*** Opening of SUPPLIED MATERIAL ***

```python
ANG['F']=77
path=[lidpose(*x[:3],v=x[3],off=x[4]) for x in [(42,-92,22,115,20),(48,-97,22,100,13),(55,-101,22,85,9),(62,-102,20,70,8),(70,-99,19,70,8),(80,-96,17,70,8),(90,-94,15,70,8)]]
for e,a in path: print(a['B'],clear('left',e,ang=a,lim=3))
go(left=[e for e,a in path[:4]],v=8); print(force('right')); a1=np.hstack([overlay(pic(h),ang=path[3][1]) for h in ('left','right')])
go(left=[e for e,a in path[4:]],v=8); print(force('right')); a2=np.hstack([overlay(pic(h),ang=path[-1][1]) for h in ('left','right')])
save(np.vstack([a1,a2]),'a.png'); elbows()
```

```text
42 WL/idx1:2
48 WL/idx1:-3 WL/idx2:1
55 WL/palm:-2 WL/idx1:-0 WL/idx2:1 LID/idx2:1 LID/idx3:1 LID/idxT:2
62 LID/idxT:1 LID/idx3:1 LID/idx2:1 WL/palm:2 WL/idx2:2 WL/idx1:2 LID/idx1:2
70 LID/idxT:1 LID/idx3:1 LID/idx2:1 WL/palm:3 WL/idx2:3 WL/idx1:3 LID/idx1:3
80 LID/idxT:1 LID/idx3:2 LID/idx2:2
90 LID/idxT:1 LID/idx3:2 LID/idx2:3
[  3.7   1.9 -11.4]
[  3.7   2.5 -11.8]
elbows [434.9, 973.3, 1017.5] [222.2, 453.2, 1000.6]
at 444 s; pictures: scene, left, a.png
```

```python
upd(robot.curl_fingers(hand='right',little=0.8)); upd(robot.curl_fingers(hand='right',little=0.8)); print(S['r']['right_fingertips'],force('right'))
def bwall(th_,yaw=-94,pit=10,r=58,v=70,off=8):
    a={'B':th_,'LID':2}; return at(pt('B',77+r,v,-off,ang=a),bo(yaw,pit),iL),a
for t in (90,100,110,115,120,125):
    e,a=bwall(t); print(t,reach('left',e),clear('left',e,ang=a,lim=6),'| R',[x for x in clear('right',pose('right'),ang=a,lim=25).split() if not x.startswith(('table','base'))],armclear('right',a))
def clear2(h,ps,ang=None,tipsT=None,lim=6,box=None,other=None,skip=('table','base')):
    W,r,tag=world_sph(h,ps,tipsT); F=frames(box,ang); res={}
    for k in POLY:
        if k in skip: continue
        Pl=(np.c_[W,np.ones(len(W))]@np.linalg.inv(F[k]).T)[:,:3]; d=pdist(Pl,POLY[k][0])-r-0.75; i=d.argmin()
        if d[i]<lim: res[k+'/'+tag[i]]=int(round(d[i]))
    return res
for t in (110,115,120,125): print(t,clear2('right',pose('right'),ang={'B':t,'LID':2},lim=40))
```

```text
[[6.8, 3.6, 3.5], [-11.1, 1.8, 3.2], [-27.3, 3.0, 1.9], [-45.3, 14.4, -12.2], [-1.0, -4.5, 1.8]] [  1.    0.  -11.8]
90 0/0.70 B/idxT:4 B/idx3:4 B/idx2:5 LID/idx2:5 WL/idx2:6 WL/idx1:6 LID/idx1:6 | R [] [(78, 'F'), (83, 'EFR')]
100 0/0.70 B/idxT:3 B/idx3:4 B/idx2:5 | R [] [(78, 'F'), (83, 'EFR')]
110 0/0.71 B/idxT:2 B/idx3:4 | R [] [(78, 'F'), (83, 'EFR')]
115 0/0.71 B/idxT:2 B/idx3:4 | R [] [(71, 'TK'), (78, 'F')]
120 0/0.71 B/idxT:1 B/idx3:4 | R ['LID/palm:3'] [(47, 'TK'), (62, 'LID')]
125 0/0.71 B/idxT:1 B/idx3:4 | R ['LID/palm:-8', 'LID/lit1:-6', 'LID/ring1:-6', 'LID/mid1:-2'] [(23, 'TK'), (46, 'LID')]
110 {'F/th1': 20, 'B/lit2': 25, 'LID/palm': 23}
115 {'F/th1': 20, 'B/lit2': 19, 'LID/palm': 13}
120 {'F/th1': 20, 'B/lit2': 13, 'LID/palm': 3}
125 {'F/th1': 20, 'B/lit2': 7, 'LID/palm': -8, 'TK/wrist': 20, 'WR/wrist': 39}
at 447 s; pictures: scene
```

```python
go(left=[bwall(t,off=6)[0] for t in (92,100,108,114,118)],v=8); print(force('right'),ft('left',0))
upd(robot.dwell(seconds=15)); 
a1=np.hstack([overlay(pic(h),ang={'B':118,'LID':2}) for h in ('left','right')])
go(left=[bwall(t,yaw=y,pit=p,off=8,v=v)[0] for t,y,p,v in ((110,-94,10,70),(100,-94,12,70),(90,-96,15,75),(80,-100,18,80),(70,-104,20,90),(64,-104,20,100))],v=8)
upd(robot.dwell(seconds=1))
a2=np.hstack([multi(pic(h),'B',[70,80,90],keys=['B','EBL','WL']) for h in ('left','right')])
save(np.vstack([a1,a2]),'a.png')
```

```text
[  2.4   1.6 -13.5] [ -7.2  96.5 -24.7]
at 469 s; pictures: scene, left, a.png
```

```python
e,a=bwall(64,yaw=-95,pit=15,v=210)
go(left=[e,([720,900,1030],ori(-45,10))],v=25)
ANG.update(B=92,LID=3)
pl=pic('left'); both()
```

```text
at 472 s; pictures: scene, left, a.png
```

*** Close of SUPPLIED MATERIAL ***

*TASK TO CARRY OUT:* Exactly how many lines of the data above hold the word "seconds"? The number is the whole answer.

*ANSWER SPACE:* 2